A Urbani ficou em silêncio por algum tempo.
— Façamos o seguinte — A Urbani parou, com se usasse seu dom para ver além sem a caminhada. — Essa é minha filha mais nova. Remova todo o seu povo da falésia no Leste de Purvatara. Ela construirá um protetorado ali.
— E em que isso nos ajuda? — A velha Varta cruzou os braços.
— Minha filha mais velha assumirá esse reino quando eu não estiver aqui. E seu povo nunca provará a mim que é confiável. Minha filha mais nova — Ela apontou para a menina Urbani ali — Audren, ela tem um coração mais mole, mesmo mais inocente.
A mulher Urbani pousou seus braços sobre os ombros da filha Audren.

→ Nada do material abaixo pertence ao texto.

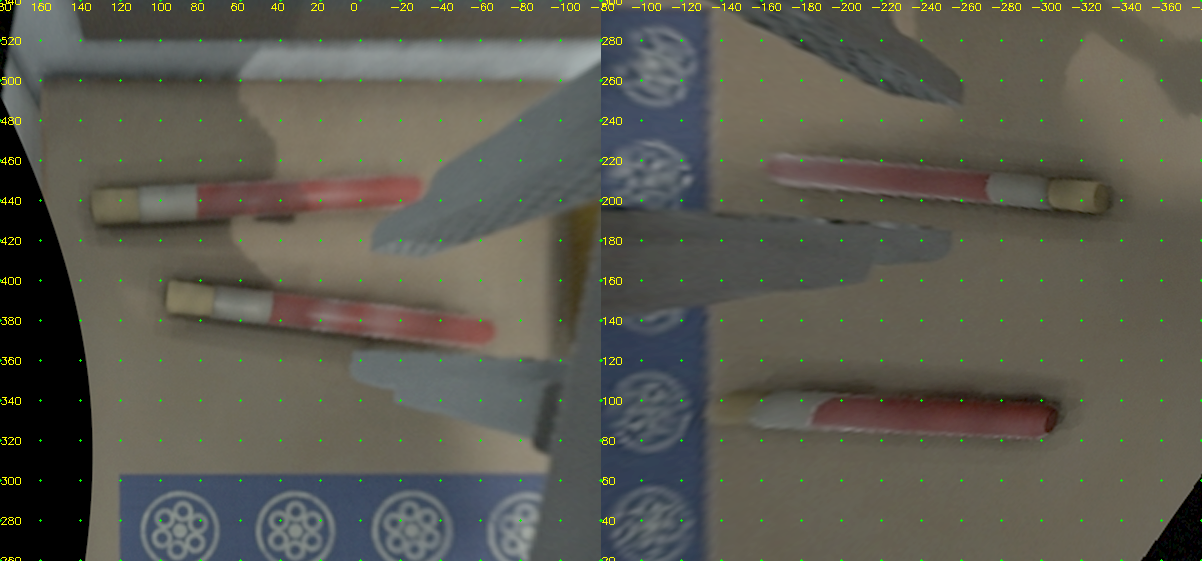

— Se quando a minha filha Audren assumir e crescer um reino próspero ali, sem a ameça de seu povo, se sem a vingança de seus homens, ela tiver razão para confiar em vocês, que peçam ajuda a ela. — A Urbani disse com finalidade. — Porque eu sou já velha demais para ser convencida do contrário.
A imagem esmaeceu e retornou as duas mulheres Varta para os aposentos em que estavam.
— Filha, a jovem Audren, me lembro! Onde ela está agora? — A anciã perguntou confundindo as memórias vistas como próprias dela.
— Ela está bem mãe. Ela já esta grande agora, preparando-se para ser uma Grande Mãe! — Alm'runa disse com um sorriso terno.
— Espero que ela nos perdoe. Ela pode nos ajudar bastante. — A idosa Varta disse já seguindo para outros pensamentos.
Alm'runa aproximou-se, beijando a testa da mãe, e indo-se novamente. 
— Audren, sim. Ela irá nos ajudar, bastante. — A jovem Varta seguiu com um sorriso enigmático.